Challenges in diagnosing pseudomyxoma peritonei in a hepatitis B patient: A case report.

Background: Pseudomyxoma peritonei (PMP) is a rare condition, typically associated with the rupture of an appendiceal mucinous tumor. Due to its rarity and the complexity of its pathophysiology, PMP presents a significant diagnostic challenge.

Methods: A 59-year-old woman presented with a 6-month history of abdominal distension, anorexia, and significant weight loss. Her medical history was notable for chronic hepatitis B. She was initially treated for suspected cirrhosis, but her symptoms did not improve and therefore further diagnostic evaluation was needed. Methods: Initial imaging, including liver magnetic resonance imaging (MRI) and abdominal ultrasound, showed irregular liver margins and ascites, consistent with cirrhosis. However, subsequent diagnostic tests, including uterine MRI, positron emission tomography-computed tomography, and abdominal ultrasound, revealed features suggestive of PMP. Immunohistochemistry and histopathological examination of tissue samples confirmed low-grade mucinous adenocarcinoma of gastrointestinal origin, specifically from the appendix. Methods: The patient underwent cytoreductive surgery, and postoperative pathology confirmed mucinous adenocarcinoma originating from the appendix. The patient was also treated with intraperitoneal hyperthermic chemotherapy.

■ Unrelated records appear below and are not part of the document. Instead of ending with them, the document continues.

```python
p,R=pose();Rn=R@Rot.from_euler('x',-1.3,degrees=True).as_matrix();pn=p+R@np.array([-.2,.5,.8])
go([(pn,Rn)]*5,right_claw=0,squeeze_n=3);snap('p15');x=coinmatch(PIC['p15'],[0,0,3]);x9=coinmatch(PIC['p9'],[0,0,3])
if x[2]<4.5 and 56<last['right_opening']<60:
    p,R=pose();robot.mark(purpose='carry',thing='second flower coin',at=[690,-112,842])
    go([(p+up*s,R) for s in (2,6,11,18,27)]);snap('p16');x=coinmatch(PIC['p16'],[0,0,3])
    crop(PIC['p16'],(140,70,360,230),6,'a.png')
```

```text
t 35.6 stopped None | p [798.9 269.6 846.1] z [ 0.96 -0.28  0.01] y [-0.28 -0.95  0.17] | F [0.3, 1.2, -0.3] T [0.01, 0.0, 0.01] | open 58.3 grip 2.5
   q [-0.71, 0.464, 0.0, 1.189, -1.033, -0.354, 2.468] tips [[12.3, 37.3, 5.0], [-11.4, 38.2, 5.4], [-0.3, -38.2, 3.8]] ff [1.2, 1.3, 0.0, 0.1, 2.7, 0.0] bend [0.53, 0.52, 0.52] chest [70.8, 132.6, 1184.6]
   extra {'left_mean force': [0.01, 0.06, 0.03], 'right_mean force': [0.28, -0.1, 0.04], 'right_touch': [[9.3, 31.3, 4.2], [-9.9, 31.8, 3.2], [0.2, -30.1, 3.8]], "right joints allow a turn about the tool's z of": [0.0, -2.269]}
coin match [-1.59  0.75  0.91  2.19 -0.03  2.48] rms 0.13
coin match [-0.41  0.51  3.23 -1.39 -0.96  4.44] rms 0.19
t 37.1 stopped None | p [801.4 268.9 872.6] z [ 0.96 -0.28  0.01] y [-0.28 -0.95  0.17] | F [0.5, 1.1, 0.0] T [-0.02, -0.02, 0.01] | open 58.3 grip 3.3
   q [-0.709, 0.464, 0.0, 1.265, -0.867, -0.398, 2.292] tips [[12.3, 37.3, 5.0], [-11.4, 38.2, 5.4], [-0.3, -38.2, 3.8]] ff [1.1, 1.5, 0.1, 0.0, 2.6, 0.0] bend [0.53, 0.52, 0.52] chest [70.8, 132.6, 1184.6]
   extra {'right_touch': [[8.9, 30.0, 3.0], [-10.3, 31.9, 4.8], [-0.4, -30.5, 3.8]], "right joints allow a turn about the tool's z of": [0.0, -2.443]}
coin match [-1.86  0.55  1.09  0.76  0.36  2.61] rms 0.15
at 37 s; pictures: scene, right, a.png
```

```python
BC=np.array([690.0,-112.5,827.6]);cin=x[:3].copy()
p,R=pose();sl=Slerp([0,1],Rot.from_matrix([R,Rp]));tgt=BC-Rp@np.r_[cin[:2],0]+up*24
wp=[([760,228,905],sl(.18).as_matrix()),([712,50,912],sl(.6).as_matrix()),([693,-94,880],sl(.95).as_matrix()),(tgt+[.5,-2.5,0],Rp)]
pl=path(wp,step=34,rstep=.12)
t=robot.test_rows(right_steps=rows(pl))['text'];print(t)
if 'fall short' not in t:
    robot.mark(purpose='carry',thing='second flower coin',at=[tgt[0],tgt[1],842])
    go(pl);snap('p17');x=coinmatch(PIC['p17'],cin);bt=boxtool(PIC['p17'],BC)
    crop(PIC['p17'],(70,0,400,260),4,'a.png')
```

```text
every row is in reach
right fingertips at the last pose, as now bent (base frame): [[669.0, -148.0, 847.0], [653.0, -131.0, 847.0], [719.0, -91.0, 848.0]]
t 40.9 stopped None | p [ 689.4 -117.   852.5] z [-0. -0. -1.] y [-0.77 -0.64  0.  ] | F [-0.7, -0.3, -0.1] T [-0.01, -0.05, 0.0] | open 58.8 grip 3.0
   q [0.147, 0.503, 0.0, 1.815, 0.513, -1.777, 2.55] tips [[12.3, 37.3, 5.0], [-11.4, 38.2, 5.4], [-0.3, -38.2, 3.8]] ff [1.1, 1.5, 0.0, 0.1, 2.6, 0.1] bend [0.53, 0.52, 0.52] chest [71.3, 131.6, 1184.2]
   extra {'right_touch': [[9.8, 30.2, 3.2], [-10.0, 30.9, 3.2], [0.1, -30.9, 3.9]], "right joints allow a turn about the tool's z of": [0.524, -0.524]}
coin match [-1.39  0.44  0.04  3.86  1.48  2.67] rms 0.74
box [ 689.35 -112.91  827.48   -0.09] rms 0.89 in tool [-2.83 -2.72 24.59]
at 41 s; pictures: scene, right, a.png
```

Results: The final diagnosis was PMP.

Conclusions: This case illustrates a rare presentation of PMP in a patient with co-existing hepatitis B, in which the initial diagnosis was biased towards cirrhosis: a more common cause of ascites in hepatitis B patients. This case highlights the importance of considering PMP in the differential diagnosis for patients presenting with unexplained ascites and abdominal distension.